I AMBLE GINGERLY on the paved walkway leading up to the Sunder Burj, my pace losing its morning vigour with every passing second as I undergo a quiet hypnotism impressed upon me by the bridelike majesty of the structure. The spell is momentarily broken when the scent of autumn, diffused in the air by the flowers crushed under passing feet, meets with my sense of smell. This is despite the restrictive grasp of the mask on my face that the times have necessitated. But it is a cloth mask, cotton, to be precise, and is coordinated nicely with the setting on account of the little blue flowers, so who’s complaining?

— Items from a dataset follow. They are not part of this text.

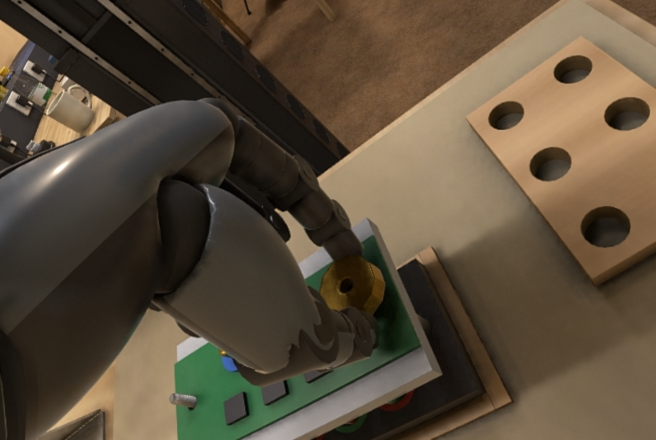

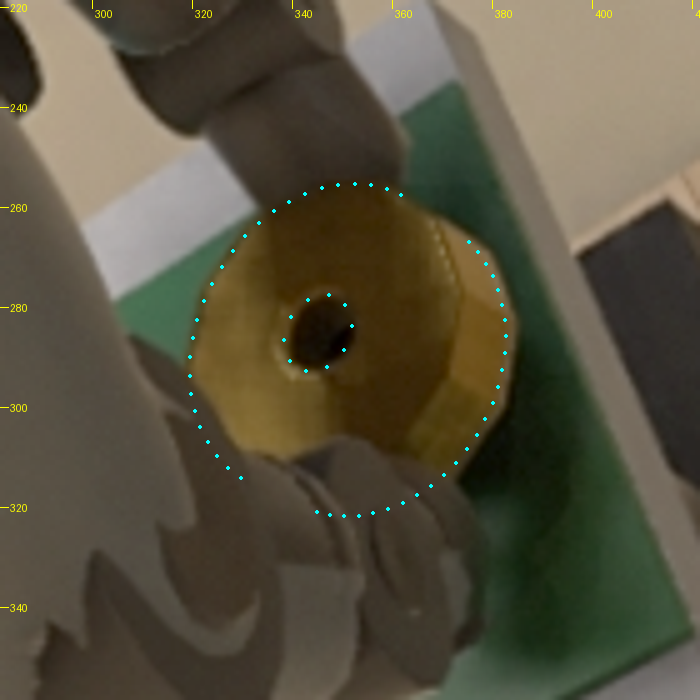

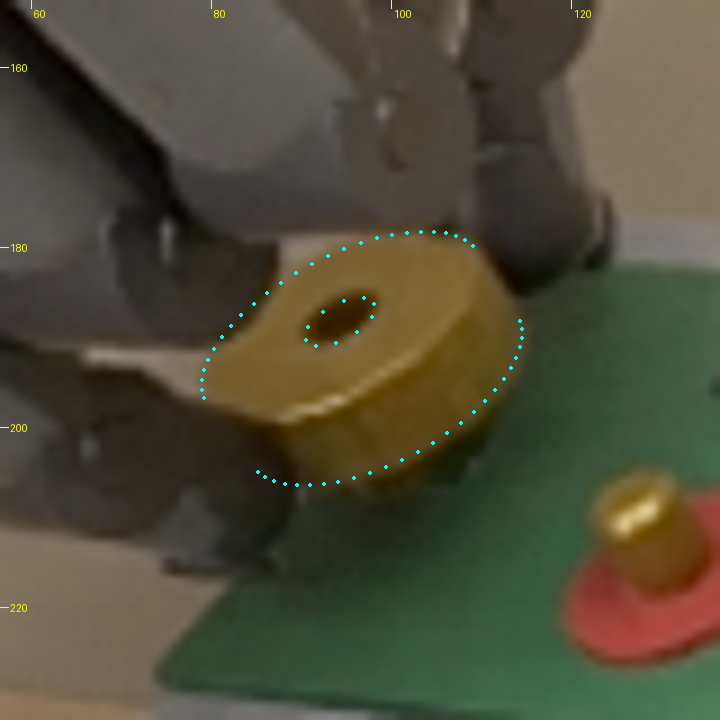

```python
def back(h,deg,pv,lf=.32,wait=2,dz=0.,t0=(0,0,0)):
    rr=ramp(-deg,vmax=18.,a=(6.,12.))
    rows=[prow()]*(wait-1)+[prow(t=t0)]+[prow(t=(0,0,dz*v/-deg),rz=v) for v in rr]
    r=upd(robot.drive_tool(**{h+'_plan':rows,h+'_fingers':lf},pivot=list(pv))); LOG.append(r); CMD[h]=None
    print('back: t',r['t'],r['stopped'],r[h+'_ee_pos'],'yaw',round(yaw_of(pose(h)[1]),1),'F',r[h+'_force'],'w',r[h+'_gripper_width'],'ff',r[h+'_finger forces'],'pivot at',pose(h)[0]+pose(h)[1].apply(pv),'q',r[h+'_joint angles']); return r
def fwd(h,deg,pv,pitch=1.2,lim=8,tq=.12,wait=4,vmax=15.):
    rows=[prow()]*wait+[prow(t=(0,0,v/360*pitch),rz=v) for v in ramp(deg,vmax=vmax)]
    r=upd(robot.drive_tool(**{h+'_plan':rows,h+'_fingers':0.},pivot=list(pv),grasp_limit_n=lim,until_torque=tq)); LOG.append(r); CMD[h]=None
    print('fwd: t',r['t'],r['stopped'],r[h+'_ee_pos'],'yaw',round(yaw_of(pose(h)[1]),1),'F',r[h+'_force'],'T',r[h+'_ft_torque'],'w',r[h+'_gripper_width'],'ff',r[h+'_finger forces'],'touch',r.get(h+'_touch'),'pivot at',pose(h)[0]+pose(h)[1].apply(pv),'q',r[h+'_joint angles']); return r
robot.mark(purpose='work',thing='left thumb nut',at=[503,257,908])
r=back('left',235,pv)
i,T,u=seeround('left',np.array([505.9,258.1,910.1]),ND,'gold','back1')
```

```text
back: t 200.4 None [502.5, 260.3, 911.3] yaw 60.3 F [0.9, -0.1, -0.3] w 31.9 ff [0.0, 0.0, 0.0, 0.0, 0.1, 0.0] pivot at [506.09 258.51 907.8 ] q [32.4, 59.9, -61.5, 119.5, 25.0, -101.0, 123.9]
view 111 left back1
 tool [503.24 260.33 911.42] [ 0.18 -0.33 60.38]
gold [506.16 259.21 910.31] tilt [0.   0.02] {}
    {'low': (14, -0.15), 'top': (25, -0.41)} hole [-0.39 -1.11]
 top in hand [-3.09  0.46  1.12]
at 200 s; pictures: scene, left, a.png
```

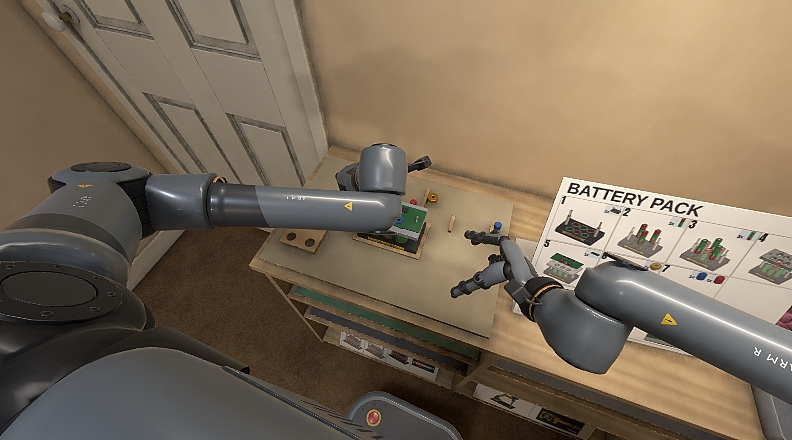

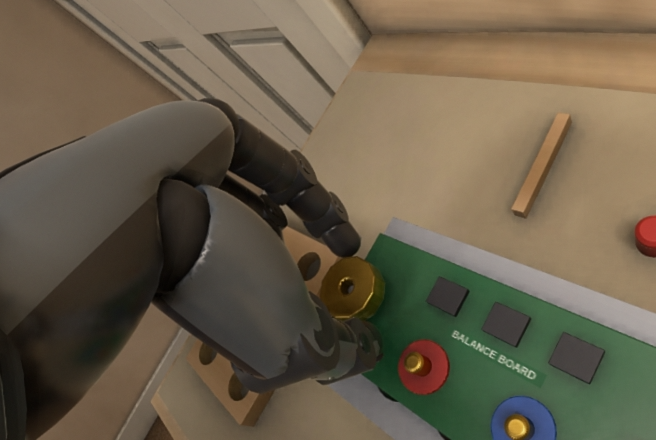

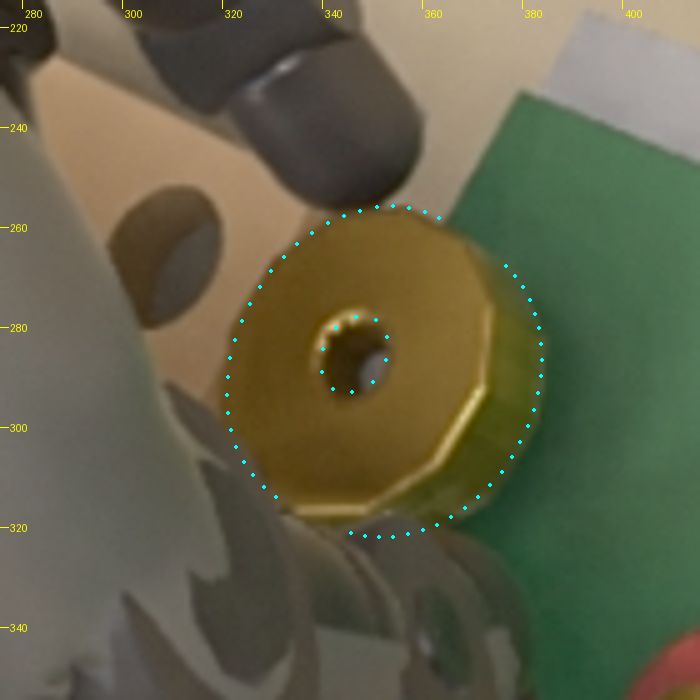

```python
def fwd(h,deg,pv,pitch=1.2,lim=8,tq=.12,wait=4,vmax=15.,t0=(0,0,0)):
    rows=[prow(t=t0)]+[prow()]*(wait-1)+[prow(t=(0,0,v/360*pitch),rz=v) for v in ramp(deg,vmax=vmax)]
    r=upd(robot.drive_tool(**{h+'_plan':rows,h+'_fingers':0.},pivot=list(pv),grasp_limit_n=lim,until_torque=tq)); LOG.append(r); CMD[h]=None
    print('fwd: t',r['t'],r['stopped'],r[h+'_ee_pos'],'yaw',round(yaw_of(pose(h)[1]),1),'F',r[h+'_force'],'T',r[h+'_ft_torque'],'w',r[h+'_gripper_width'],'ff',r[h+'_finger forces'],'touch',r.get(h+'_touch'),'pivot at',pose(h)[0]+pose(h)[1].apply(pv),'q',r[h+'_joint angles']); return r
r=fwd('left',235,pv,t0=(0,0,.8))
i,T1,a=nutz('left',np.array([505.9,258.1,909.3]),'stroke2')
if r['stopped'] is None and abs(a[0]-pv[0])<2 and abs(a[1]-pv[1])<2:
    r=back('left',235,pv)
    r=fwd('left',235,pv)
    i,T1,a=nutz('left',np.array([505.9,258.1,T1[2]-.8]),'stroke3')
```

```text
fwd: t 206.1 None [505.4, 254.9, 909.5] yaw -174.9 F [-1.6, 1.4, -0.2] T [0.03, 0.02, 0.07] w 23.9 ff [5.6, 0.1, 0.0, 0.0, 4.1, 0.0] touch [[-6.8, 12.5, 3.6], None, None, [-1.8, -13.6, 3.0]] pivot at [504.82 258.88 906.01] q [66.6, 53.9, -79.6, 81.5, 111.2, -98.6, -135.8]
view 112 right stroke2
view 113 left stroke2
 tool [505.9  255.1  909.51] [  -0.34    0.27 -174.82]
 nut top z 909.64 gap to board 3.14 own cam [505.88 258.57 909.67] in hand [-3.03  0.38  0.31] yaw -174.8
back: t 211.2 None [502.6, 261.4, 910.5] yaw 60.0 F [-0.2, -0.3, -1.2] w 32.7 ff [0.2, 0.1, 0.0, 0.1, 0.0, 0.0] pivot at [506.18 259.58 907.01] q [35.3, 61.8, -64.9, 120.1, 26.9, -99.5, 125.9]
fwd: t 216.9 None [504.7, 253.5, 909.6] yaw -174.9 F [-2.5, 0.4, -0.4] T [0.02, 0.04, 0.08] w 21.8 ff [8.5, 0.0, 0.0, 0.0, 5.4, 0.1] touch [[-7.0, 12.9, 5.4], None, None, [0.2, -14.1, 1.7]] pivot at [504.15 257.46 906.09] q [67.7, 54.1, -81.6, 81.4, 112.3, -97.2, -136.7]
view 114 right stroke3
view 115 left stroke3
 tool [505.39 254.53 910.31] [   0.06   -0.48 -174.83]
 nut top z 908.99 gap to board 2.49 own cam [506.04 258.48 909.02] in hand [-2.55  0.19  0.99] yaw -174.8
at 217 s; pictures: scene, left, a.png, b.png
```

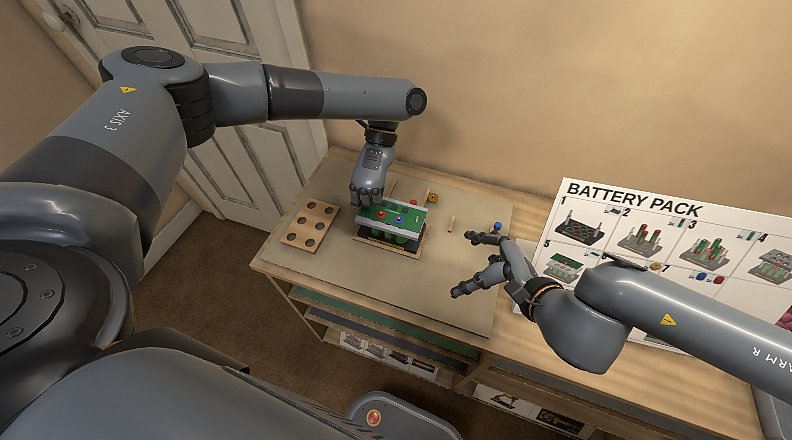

Yes, with a pandemic raging, we have decided, after much haunt-hunting, to hand ourselves to Sunder Nursery on an overcast Delhi morning. I remember stepping out of home like a baby that first learns to walk and into the Uber rather circumspectly like I had never learned to entrust myself to a vehicle. In the space of the half-hour it took us to reach here, we sanitised our hands twice, not afraid of setting our palms on fire in the Delhi sun, whose wicked nature even the virus doesn’t seem to have softened after all.
Anyway, all the hassle seems to be paying off. Deprived of travel and free mingling with the great outdoors, this 90-acre arboretum speckled with 15 heritage monuments (six of them Unesco World Heritage Sites) already seems to have upstaged the Garden of Eden itself in my imagination.
Built-in the 16th century, the freshly restored Sunder Burj hides behind its extraordinary stature a channel for water to flow in, interspersed by fountains and rivulets complemented sublimely by flowerbeds. The benches here provide stimulating angles to view the supreme architecture of the titular structure of the park. We even spend a good half-hour climbing up to the platform and venturing inside, stocking up to feed our hungry Instagrams when another pandemic strikes.
The end of the water channel diverges into two circuits. Being modern humans, we haven’t got Robert Frost’s individualism so we take the road presumably more travelled by. Thankfully, the area plan is such that you have to be really special to miss a lot. And it leads towards a waterbody whose exotic composure is accentuated with each passing second by the approaching cloud cover. The opposite bank overhangs with dramatic laburnum and a couple of women softly discuss politics under it. It is an artificial lake, we learn by ourselves somehow, and loutishly hog a bench with quaint armrests to fully soak in the foreign country feel that we prize so much here. I remember muttering to myself: “No, don’t say yeh toh India ka Scotland hai.”